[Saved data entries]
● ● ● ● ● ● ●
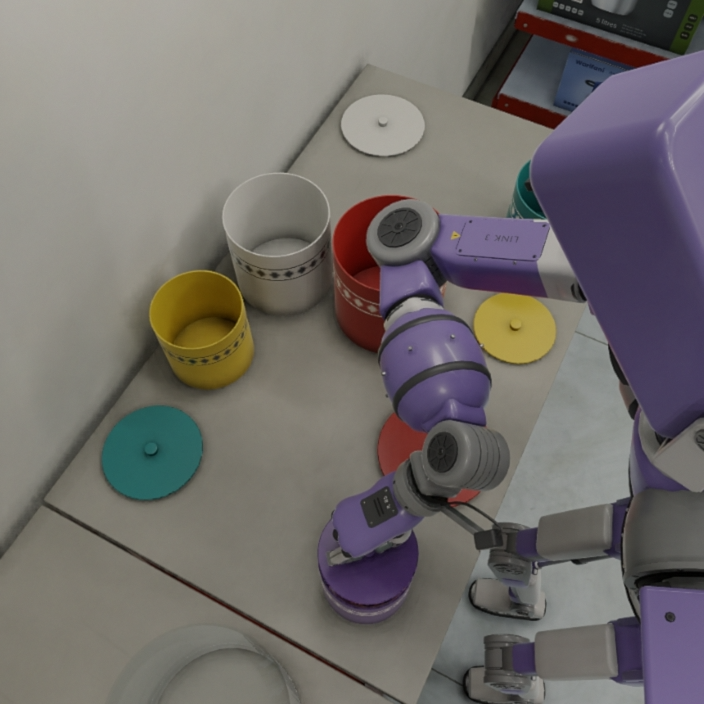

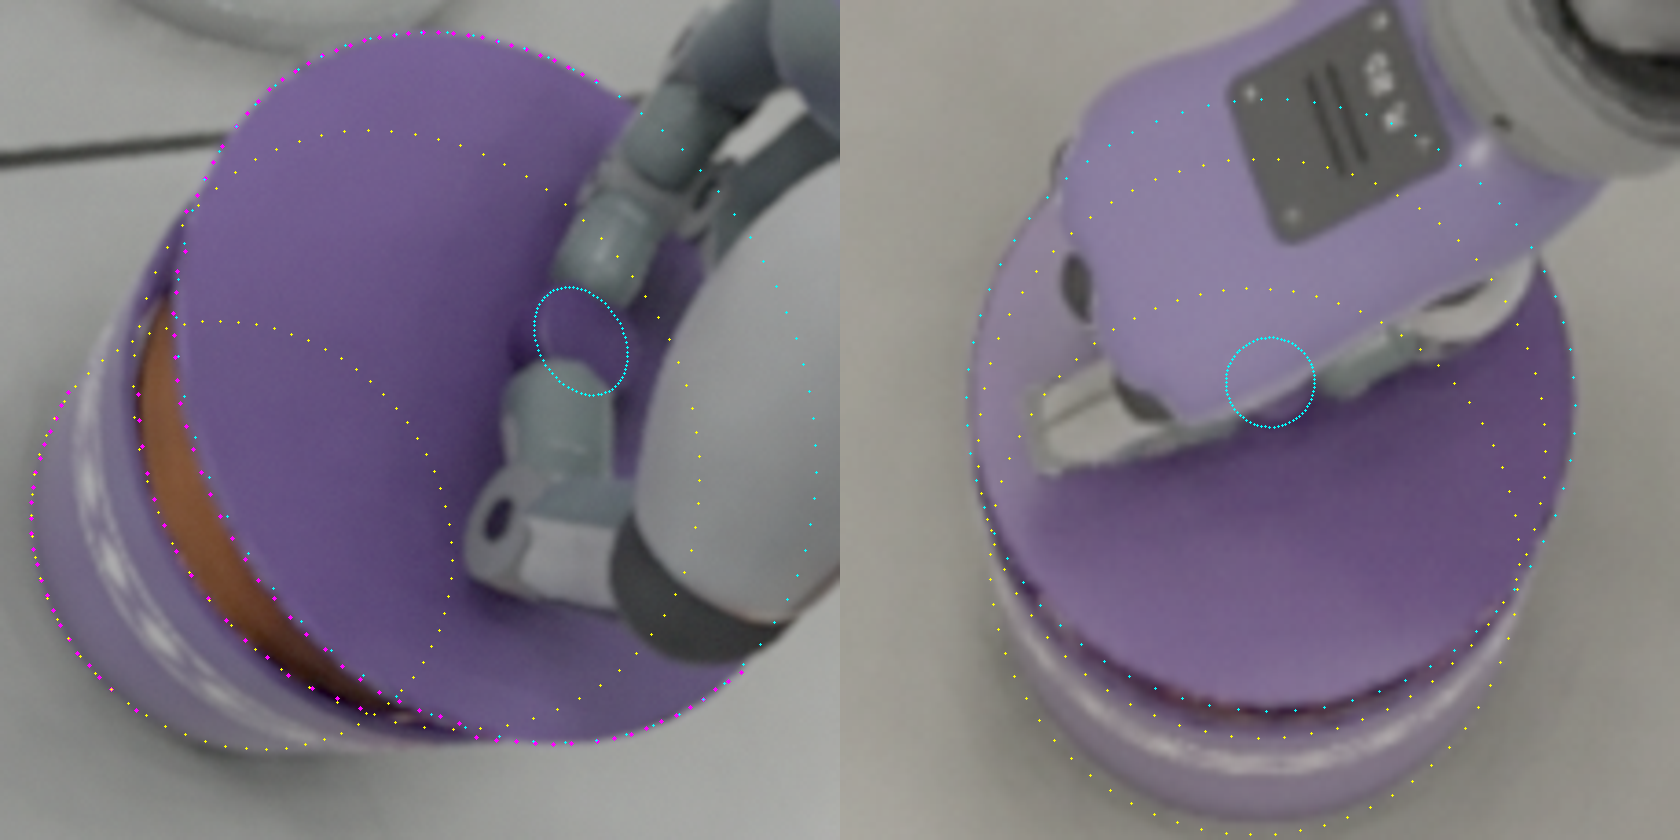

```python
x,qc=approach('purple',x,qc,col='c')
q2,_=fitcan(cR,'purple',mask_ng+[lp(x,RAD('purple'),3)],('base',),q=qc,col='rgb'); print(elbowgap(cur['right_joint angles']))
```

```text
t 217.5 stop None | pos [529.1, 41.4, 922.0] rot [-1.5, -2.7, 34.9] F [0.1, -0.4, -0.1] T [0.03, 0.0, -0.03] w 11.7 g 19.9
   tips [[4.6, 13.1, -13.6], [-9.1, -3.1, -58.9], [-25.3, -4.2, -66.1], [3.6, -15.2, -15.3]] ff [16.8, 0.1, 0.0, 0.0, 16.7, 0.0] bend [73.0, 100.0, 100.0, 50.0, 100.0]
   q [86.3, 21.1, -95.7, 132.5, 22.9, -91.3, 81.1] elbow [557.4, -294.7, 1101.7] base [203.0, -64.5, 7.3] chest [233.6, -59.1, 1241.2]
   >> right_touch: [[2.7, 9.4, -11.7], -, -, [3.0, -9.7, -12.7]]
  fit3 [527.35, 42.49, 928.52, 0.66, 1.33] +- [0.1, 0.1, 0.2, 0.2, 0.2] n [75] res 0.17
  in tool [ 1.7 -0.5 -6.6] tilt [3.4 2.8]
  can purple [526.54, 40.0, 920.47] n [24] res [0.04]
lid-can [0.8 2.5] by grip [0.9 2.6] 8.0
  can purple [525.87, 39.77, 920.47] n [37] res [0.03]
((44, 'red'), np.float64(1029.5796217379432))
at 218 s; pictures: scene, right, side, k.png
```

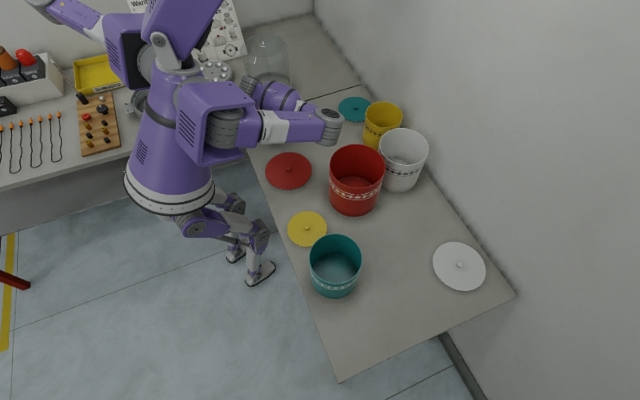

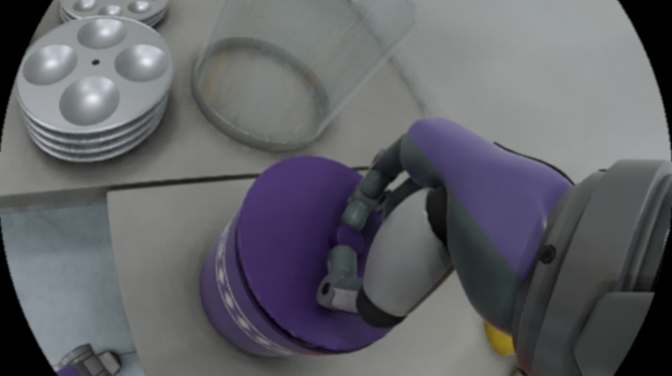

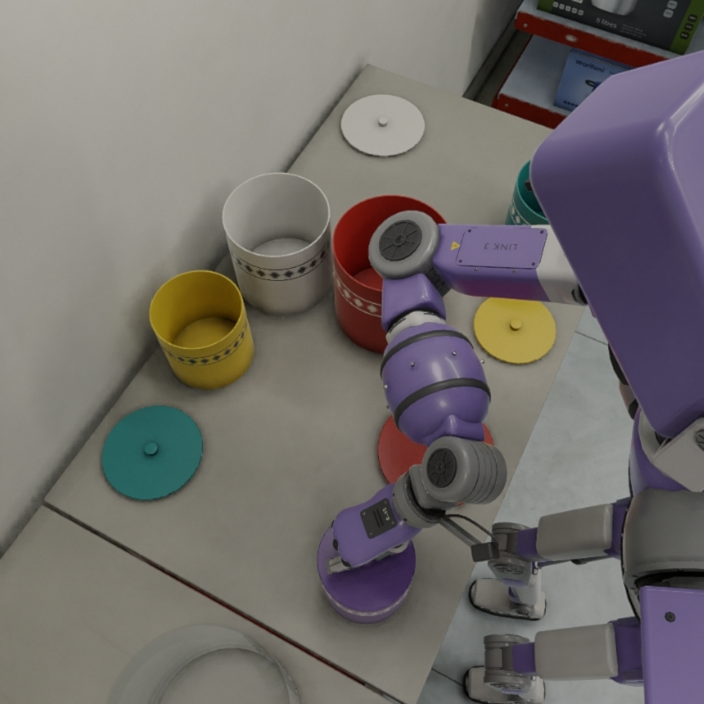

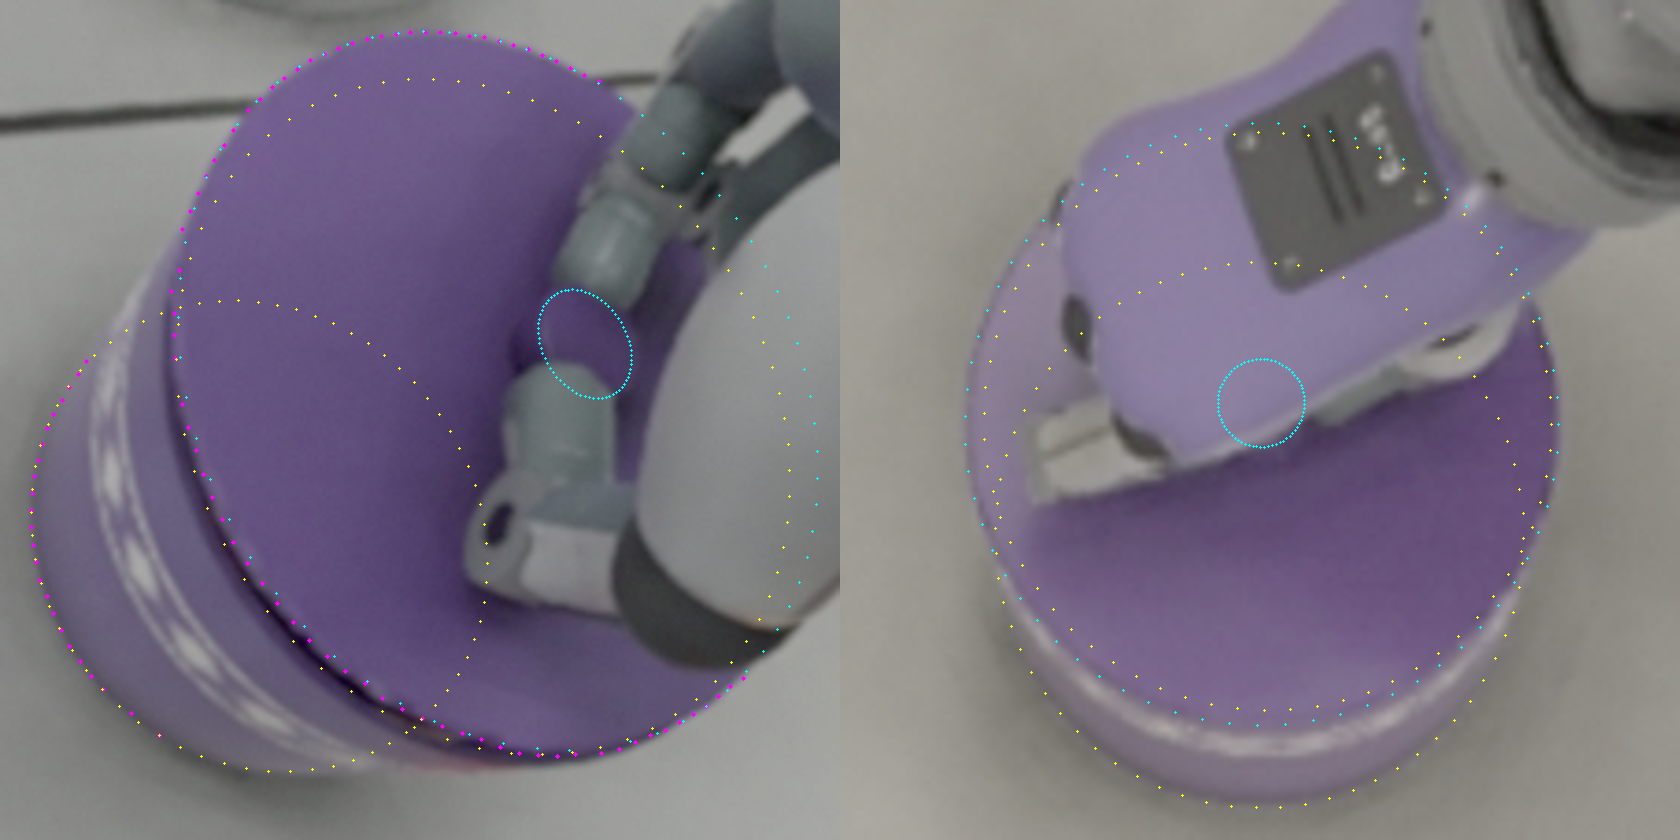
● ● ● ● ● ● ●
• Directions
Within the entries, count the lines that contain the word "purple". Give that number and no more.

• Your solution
4